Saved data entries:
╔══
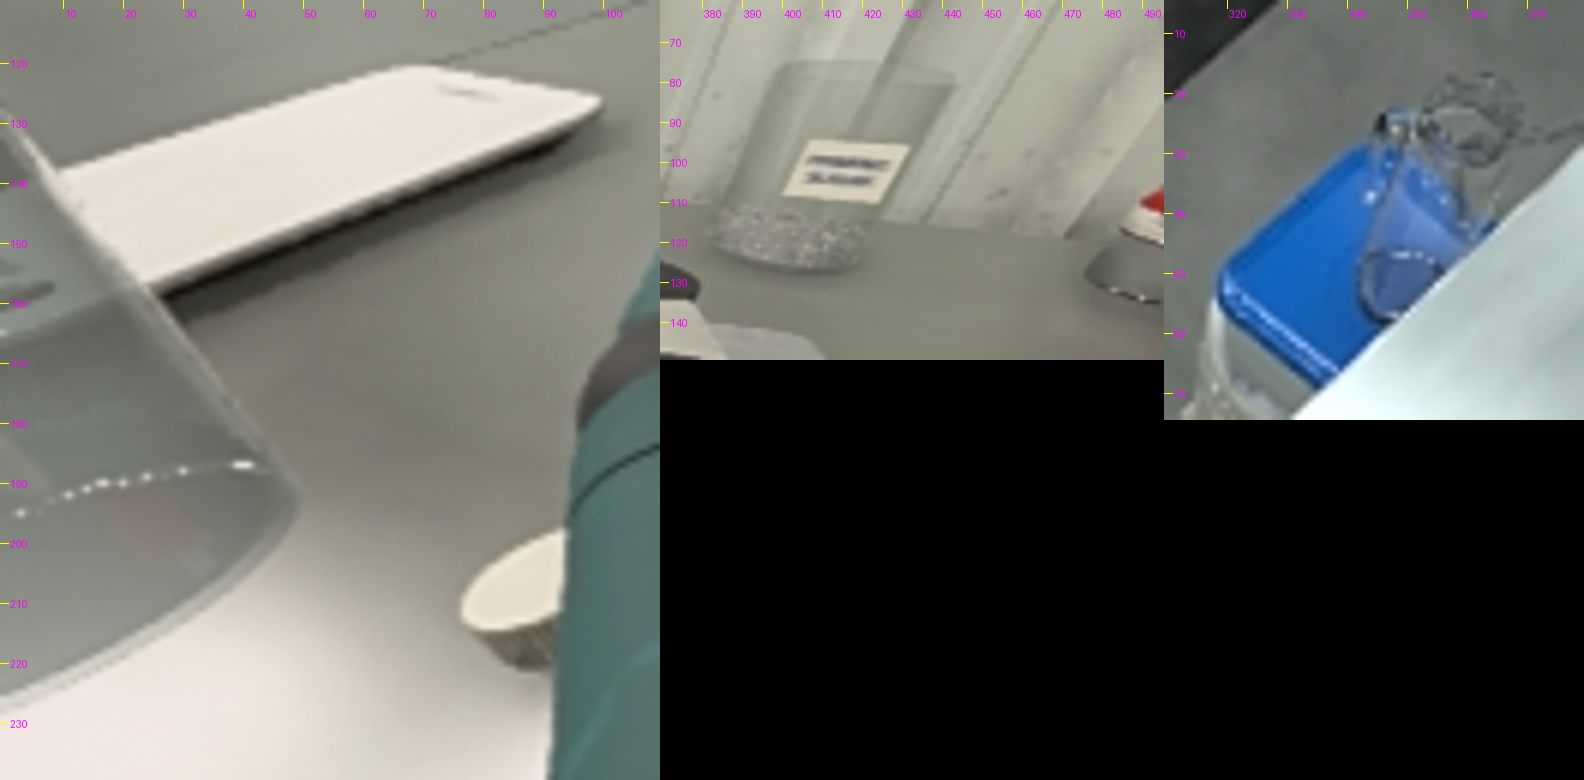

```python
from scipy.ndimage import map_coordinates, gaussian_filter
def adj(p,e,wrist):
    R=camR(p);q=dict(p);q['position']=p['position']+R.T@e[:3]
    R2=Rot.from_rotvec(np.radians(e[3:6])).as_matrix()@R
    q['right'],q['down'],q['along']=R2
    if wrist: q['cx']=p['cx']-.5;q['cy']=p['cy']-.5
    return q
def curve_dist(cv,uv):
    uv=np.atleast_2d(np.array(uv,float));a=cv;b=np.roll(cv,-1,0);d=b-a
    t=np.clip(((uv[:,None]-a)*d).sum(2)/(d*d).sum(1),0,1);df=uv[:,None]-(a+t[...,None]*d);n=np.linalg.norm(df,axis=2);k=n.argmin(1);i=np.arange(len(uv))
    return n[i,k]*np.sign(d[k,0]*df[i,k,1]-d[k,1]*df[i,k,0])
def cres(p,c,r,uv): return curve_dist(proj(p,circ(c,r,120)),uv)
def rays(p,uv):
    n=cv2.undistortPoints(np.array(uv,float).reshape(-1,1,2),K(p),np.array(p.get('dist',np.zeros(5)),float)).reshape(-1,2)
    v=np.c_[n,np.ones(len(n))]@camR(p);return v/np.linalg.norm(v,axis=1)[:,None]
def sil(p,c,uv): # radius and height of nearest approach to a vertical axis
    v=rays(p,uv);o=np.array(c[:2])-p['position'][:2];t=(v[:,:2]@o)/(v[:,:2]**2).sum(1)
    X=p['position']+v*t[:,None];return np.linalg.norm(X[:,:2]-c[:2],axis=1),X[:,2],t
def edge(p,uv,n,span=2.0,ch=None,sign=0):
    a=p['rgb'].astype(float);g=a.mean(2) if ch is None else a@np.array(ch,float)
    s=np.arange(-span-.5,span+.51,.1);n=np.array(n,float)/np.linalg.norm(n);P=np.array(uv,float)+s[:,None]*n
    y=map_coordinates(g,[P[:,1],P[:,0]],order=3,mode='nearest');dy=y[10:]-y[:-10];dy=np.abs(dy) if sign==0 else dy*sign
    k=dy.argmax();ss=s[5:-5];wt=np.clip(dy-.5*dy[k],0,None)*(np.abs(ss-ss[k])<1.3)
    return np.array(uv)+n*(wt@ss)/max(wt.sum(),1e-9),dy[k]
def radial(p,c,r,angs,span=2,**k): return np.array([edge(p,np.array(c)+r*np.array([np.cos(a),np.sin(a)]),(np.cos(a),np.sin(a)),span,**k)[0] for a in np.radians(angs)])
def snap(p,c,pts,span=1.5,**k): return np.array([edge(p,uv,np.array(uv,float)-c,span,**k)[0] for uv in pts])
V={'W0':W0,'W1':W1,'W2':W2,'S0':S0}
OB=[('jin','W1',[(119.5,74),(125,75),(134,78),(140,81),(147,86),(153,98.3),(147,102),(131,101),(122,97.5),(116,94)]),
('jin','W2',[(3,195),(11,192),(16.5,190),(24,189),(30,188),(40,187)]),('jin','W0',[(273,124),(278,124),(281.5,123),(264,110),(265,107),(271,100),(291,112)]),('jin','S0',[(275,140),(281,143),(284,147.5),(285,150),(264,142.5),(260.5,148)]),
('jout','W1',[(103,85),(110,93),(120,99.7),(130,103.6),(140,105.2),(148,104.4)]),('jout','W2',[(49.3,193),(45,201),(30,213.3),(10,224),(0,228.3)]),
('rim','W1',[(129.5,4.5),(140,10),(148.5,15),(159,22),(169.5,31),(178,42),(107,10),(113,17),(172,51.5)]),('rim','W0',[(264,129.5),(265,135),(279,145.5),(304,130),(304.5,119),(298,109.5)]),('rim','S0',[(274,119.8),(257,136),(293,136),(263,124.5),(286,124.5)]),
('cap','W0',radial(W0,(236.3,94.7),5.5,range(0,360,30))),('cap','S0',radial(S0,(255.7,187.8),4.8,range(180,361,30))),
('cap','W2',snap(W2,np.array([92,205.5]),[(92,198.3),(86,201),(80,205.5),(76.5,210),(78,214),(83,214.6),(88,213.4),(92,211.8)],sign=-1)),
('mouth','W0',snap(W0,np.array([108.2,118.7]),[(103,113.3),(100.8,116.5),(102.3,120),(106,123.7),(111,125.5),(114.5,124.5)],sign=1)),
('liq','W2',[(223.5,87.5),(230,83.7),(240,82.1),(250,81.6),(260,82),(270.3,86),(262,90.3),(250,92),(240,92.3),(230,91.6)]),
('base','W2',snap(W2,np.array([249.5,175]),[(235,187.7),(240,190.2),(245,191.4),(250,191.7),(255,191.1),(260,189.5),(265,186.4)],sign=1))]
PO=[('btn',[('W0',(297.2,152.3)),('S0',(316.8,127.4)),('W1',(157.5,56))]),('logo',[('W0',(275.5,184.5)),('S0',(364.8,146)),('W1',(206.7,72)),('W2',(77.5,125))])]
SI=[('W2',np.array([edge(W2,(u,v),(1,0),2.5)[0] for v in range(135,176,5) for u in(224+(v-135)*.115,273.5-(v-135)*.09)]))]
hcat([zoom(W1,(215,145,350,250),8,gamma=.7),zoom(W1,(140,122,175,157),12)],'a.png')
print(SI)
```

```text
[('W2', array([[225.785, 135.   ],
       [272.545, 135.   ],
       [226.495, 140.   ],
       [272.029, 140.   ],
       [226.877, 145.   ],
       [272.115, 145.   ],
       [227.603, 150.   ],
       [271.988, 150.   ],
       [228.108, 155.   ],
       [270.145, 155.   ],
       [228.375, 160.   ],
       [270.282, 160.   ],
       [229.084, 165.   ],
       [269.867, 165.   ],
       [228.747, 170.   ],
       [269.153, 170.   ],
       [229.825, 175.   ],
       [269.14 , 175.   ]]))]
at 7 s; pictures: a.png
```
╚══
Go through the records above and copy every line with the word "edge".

def edge(p,uv,n,span=2.0,ch=None,sign=0):
def radial(p,c,r,angs,span=2,**k): return np.array([edge(p,np.array(c)+r*np.array([np.cos(a),np.sin(a)]),(np.cos(a),np.sin(a)),span,**k)[0] for a in np.radians(angs)])
def snap(p,c,pts,span=1.5,**k): return np.array([edge(p,uv,np.array(uv,float)-c,span,**k)[0] for uv in pts])
SI=[('W2',np.array([edge(W2,(u,v),(1,0),2.5)[0] for v in range(135,176,5) for u in(224+(v-135)*.115,273.5-(v-135)*.09)]))]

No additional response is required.